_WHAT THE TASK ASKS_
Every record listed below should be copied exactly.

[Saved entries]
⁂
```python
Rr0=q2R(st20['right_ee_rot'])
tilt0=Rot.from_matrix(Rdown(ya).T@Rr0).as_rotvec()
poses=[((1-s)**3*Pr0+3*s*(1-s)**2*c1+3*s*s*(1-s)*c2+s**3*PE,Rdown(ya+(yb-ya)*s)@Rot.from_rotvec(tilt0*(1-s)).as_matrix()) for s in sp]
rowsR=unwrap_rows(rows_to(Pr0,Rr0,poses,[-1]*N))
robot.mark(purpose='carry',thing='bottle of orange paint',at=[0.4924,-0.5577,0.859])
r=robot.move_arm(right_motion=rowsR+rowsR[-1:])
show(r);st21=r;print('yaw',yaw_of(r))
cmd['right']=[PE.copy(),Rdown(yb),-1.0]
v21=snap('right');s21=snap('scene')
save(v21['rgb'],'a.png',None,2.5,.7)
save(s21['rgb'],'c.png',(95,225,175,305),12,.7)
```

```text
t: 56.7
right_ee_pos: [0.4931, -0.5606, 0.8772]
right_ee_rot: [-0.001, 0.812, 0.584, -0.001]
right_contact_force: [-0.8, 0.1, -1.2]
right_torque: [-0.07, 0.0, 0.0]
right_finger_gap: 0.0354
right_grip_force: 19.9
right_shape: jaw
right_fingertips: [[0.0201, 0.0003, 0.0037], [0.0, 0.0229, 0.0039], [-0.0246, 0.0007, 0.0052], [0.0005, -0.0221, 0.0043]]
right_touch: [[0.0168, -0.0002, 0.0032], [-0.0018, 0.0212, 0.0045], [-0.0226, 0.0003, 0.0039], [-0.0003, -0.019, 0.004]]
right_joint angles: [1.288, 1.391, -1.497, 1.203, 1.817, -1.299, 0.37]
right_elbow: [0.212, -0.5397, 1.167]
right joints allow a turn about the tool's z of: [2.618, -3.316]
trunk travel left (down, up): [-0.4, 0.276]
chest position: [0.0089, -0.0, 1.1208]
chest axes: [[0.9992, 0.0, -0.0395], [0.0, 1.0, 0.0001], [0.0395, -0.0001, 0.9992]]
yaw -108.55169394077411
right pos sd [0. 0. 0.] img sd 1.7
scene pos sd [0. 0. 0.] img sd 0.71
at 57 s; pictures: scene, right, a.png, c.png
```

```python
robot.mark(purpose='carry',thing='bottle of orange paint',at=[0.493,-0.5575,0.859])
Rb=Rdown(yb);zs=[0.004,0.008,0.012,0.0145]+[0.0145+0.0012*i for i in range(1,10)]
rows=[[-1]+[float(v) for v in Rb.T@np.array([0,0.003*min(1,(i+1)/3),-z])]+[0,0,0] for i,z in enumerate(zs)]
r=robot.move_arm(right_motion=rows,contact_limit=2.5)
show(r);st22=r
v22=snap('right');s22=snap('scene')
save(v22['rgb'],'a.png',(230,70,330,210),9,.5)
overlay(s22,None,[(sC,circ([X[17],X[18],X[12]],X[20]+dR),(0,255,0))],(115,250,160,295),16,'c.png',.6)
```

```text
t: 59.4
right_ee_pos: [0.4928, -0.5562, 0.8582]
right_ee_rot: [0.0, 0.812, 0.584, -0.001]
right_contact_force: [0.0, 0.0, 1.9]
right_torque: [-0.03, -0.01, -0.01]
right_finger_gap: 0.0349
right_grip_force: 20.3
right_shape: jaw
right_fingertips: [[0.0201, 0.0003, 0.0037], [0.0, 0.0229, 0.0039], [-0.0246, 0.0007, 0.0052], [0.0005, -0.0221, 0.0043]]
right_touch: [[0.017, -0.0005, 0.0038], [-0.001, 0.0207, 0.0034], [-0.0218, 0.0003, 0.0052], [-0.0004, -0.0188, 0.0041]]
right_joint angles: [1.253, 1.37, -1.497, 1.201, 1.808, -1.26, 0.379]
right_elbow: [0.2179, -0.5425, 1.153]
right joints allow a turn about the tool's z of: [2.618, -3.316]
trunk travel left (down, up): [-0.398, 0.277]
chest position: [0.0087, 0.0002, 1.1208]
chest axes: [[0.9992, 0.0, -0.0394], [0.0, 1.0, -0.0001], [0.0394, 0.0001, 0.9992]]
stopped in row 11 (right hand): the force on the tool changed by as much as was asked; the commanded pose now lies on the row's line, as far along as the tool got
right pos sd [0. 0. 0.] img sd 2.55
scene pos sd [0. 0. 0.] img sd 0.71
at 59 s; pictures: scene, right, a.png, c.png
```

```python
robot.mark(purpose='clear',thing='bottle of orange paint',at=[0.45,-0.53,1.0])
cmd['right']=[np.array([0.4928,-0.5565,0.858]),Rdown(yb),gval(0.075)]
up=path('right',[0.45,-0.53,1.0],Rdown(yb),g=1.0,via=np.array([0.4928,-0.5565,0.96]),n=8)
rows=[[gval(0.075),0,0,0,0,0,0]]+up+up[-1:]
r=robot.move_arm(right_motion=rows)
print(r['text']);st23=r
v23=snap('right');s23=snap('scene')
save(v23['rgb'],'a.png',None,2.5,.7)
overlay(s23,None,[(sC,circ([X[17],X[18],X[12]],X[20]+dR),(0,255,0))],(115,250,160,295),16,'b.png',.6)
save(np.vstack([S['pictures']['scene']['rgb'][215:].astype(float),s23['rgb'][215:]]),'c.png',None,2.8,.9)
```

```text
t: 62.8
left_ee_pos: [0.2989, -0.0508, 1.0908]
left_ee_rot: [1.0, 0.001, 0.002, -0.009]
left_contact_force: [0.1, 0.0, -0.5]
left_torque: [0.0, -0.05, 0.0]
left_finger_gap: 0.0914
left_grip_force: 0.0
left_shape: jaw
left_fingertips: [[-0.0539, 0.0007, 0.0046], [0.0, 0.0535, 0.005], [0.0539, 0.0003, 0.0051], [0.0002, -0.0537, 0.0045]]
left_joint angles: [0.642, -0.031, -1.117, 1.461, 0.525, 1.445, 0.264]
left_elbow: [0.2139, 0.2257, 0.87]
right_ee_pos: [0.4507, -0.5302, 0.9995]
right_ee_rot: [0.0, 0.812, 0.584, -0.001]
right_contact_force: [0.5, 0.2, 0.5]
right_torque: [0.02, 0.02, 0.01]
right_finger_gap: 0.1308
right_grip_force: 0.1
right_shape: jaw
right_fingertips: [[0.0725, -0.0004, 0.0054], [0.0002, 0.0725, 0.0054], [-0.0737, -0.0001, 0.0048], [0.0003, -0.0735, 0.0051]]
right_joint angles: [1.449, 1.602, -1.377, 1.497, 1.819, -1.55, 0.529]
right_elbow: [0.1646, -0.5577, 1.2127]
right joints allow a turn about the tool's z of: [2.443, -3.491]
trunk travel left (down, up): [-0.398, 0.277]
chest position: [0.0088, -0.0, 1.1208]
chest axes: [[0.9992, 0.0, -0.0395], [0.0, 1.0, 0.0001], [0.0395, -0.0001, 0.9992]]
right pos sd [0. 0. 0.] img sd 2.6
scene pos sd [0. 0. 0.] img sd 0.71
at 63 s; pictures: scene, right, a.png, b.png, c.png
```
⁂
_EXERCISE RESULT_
```python
Rr0=q2R(st20['right_ee_rot'])
tilt0=Rot.from_matrix(Rdown(ya).T@Rr0).as_rotvec()
poses=[((1-s)**3*Pr0+3*s*(1-s)**2*c1+3*s*s*(1-s)*c2+s**3*PE,Rdown(ya+(yb-ya)*s)@Rot.from_rotvec(tilt0*(1-s)).as_matrix()) for s in sp]
rowsR=unwrap_rows(rows_to(Pr0,Rr0,poses,[-1]*N))
robot.mark(purpose='carry',thing='bottle of orange paint',at=[0.4924,-0.5577,0.859])
r=robot.move_arm(right_motion=rowsR+rowsR[-1:])
show(r);st21=r;print('yaw',yaw_of(r))
cmd['right']=[PE.copy(),Rdown(yb),-1.0]
v21=snap('right');s21=snap('scene')
save(v21['rgb'],'a.png',None,2.5,.7)
save(s21['rgb'],'c.png',(95,225,175,305),12,.7)
```

```text
t: 56.7
right_ee_pos: [0.4931, -0.5606, 0.8772]
right_ee_rot: [-0.001, 0.812, 0.584, -0.001]
right_contact_force: [-0.8, 0.1, -1.2]
right_torque: [-0.07, 0.0, 0.0]
right_finger_gap: 0.0354
right_grip_force: 19.9
right_shape: jaw
right_fingertips: [[0.0201, 0.0003, 0.0037], [0.0, 0.0229, 0.0039], [-0.0246, 0.0007, 0.0052], [0.0005, -0.0221, 0.0043]]
right_touch: [[0.0168, -0.0002, 0.0032], [-0.0018, 0.0212, 0.0045], [-0.0226, 0.0003, 0.0039], [-0.0003, -0.019, 0.004]]
right_joint angles: [1.288, 1.391, -1.497, 1.203, 1.817, -1.299, 0.37]
right_elbow: [0.212, -0.5397, 1.167]
right joints allow a turn about the tool's z of: [2.618, -3.316]
trunk travel left (down, up): [-0.4, 0.276]
chest position: [0.0089, -0.0, 1.1208]
chest axes: [[0.9992, 0.0, -0.0395], [0.0, 1.0, 0.0001], [0.0395, -0.0001, 0.9992]]
yaw -108.55169394077411
right pos sd [0. 0. 0.] img sd 1.7
scene pos sd [0. 0. 0.] img sd 0.71
at 57 s; pictures: scene, right, a.png, c.png
```

```python
robot.mark(purpose='carry',thing='bottle of orange paint',at=[0.493,-0.5575,0.859])
Rb=Rdown(yb);zs=[0.004,0.008,0.012,0.0145]+[0.0145+0.0012*i for i in range(1,10)]
rows=[[-1]+[float(v) for v in Rb.T@np.array([0,0.003*min(1,(i+1)/3),-z])]+[0,0,0] for i,z in enumerate(zs)]
r=robot.move_arm(right_motion=rows,contact_limit=2.5)
show(r);st22=r
v22=snap('right');s22=snap('scene')
save(v22['rgb'],'a.png',(230,70,330,210),9,.5)
overlay(s22,None,[(sC,circ([X[17],X[18],X[12]],X[20]+dR),(0,255,0))],(115,250,160,295),16,'c.png',.6)
```

```text
t: 59.4
right_ee_pos: [0.4928, -0.5562, 0.8582]
right_ee_rot: [0.0, 0.812, 0.584, -0.001]
right_contact_force: [0.0, 0.0, 1.9]
right_torque: [-0.03, -0.01, -0.01]
right_finger_gap: 0.0349
right_grip_force: 20.3
right_shape: jaw
right_fingertips: [[0.0201, 0.0003, 0.0037], [0.0, 0.0229, 0.0039], [-0.0246, 0.0007, 0.0052], [0.0005, -0.0221, 0.0043]]
right_touch: [[0.017, -0.0005, 0.0038], [-0.001, 0.0207, 0.0034], [-0.0218, 0.0003, 0.0052], [-0.0004, -0.0188, 0.0041]]
right_joint angles: [1.253, 1.37, -1.497, 1.201, 1.808, -1.26, 0.379]
right_elbow: [0.2179, -0.5425, 1.153]
right joints allow a turn about the tool's z of: [2.618, -3.316]
trunk travel left (down, up): [-0.398, 0.277]
chest position: [0.0087, 0.0002, 1.1208]
chest axes: [[0.9992, 0.0, -0.0394], [0.0, 1.0, -0.0001], [0.0394, 0.0001, 0.9992]]
stopped in row 11 (right hand): the force on the tool changed by as much as was asked; the commanded pose now lies on the row's line, as far along as the tool got
right pos sd [0. 0. 0.] img sd 2.55
scene pos sd [0. 0. 0.] img sd 0.71
at 59 s; pictures: scene, right, a.png, c.png
```

```python
robot.mark(purpose='clear',thing='bottle of orange paint',at=[0.45,-0.53,1.0])
cmd['right']=[np.array([0.4928,-0.5565,0.858]),Rdown(yb),gval(0.075)]
up=path('right',[0.45,-0.53,1.0],Rdown(yb),g=1.0,via=np.array([0.4928,-0.5565,0.96]),n=8)
rows=[[gval(0.075),0,0,0,0,0,0]]+up+up[-1:]
r=robot.move_arm(right_motion=rows)
print(r['text']);st23=r
v23=snap('right');s23=snap('scene')
save(v23['rgb'],'a.png',None,2.5,.7)
overlay(s23,None,[(sC,circ([X[17],X[18],X[12]],X[20]+dR),(0,255,0))],(115,250,160,295),16,'b.png',.6)
save(np.vstack([S['pictures']['scene']['rgb'][215:].astype(float),s23['rgb'][215:]]),'c.png',None,2.8,.9)
```

```text
t: 62.8
left_ee_pos: [0.2989, -0.0508, 1.0908]
left_ee_rot: [1.0, 0.001, 0.002, -0.009]
left_contact_force: [0.1, 0.0, -0.5]
left_torque: [0.0, -0.05, 0.0]
left_finger_gap: 0.0914
left_grip_force: 0.0
left_shape: jaw
left_fingertips: [[-0.0539, 0.0007, 0.0046], [0.0, 0.0535, 0.005], [0.0539, 0.0003, 0.0051], [0.0002, -0.0537, 0.0045]]
left_joint angles: [0.642, -0.031, -1.117, 1.461, 0.525, 1.445, 0.264]
left_elbow: [0.2139, 0.2257, 0.87]
right_ee_pos: [0.4507, -0.5302, 0.9995]
right_ee_rot: [0.0, 0.812, 0.584, -0.001]
right_contact_force: [0.5, 0.2, 0.5]
right_torque: [0.02, 0.02, 0.01]
right_finger_gap: 0.1308
right_grip_force: 0.1
right_shape: jaw
right_fingertips: [[0.0725, -0.0004, 0.0054], [0.0002, 0.0725, 0.0054], [-0.0737, -0.0001, 0.0048], [0.0003, -0.0735, 0.0051]]
right_joint angles: [1.449, 1.602, -1.377, 1.497, 1.819, -1.55, 0.529]
right_elbow: [0.1646, -0.5577, 1.2127]
right joints allow a turn about the tool's z of: [2.443, -3.491]
trunk travel left (down, up): [-0.398, 0.277]
chest position: [0.0088, -0.0, 1.1208]
chest axes: [[0.9992, 0.0, -0.0395], [0.0, 1.0, 0.0001], [0.0395, -0.0001, 0.9992]]
right pos sd [0. 0. 0.] img sd 2.6
scene pos sd [0. 0. 0.] img sd 0.71
at 63 s; pictures: scene, right, a.png, b.png, c.png
```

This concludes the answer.